Kenichi Shimajiri

Spotlight on You: Kenichi Shimajiri

Rising up

by: Airman 1st Class Lynette M. Rolen, 18th Wing Public Affairs | .
Kadena Air Base | .
published: August 13, 2016

KADENA AIR BASE, Japan -- His career has been more than 20 years in the making. What started out as a humble beginning has now turned into something more influential.

Kenichi Shimajiri, 18th Civil Engineer Squadron fire inspector, rose in the ranks from the role of a firefighter to 18th CES fire inspector.

The job of a fire inspector is to ensure buildings are free of any potential fire hazards and are safe for the people occupying them.

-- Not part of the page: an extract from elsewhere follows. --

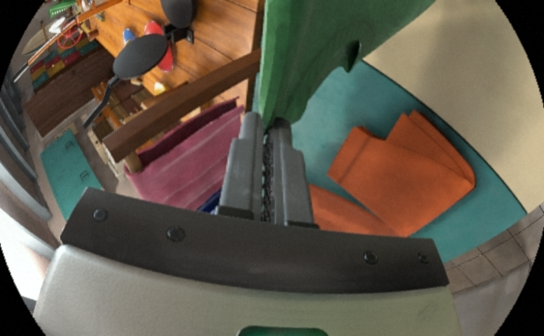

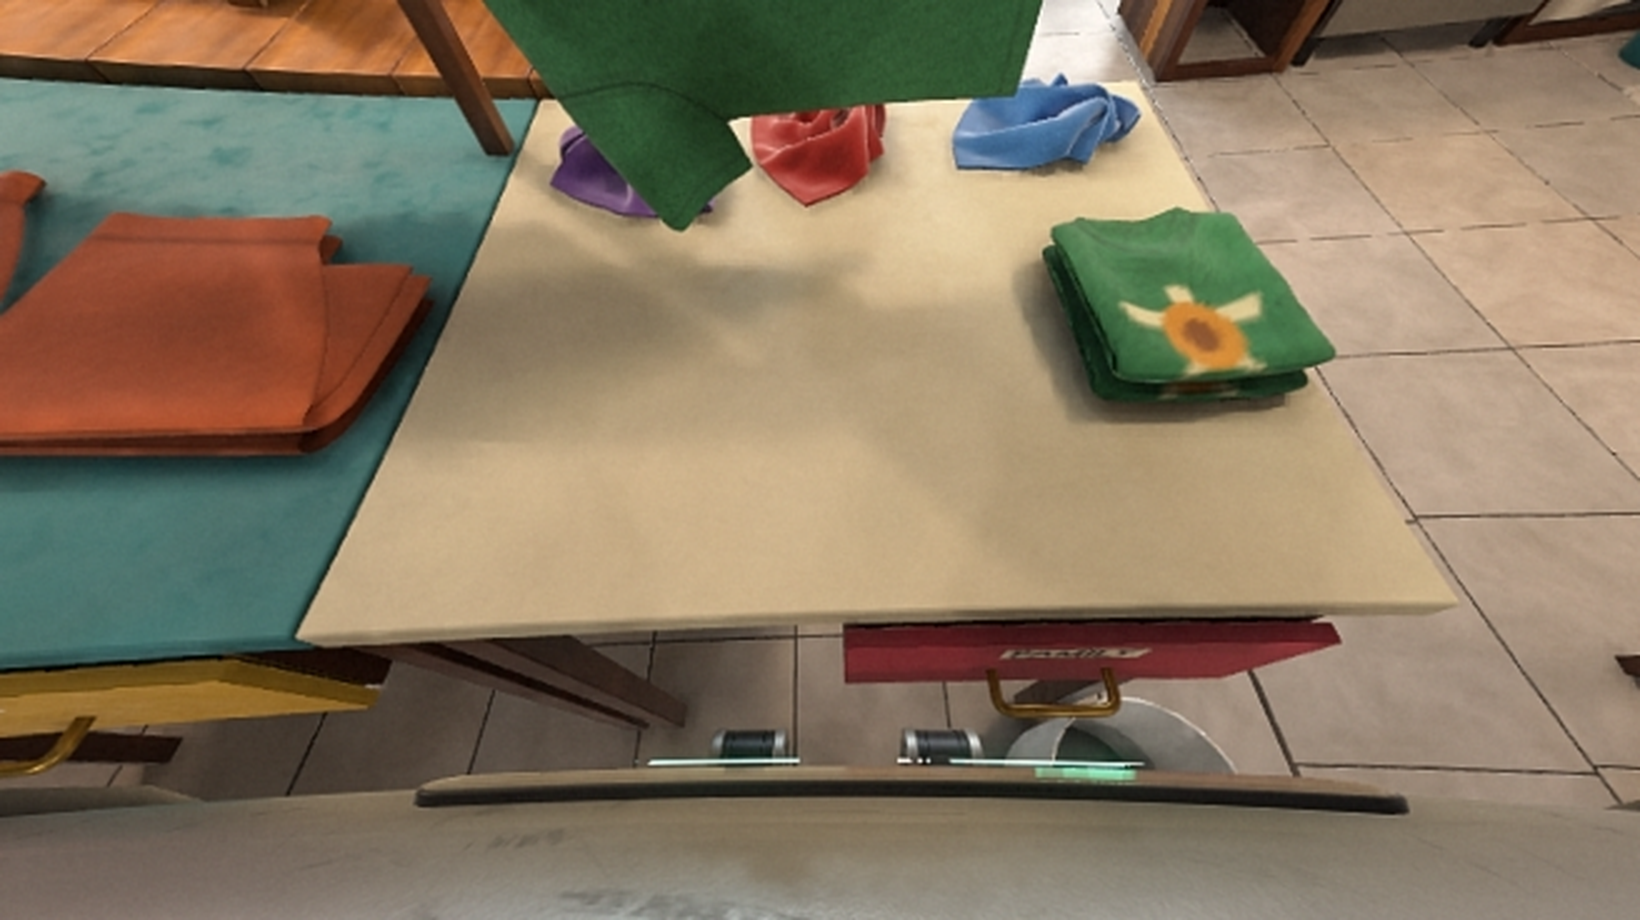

Shimajiri had been a firefighter for 23 years; all of his tenure at Kadena. As Shimajiri grew older, his desire to learn more about his career led him to his current position.

“It sounded like a job for a good man, which is what I wanted when I was younger,” said Shimajiri.

Since 2013, Shimajiri has been a fire inspector and is still helping people.

“As a fire inspector, it’s a totally different feel,” said Shimajiri. “Now, we can prevent fires from happening and try to make it a better, safer area for Kadena as a whole.”

Removing the fire hazards involves many inspections and constant interaction with Kadena’s military members.

“During inspections, we work with the facility manager or anyone involved with the inspection,” said Shimajiri. “We try to get on the same page with both sides.”

Shimajiri has relationships with facility managers and his fellow co-workers in the fire department. Since he’s on the fire prevention side, he interacts often with those on the operations side (firefighters) daily.

“He’s the continuity for us,” said Mike Toyama, 18th CES fire chief assistant. “He’s been working here longer than all these Airmen. People come and they’re new; he’s the go-to guy for asking questions, and he always has the answer for them.”

Toyama has known Shimajiri for 25 years. All of the experience they have gained at Kadena makes them the source of continuity for their fellow fire department personnel.

Shimajiri shows fellow firefighters where to enter certain buildings in the event of a fire and the different strategies they can use.

“They come and ask me questions because I have so much experience,” said Shimajiri. “Everything I know, I teach to them. It’s why I stay here. I have continuity and I can teach them what they need to know, making Kadena safer.”

It’s with this goal of keeping Kadena safe Shimajiri finds fulfillment in his work.

“Every day, I enjoy my job,” said Shimajiri. “It’s very important, not just for the fire department, but for everybody on Kadena. It’s important to maintain safe operations and safe working areas.”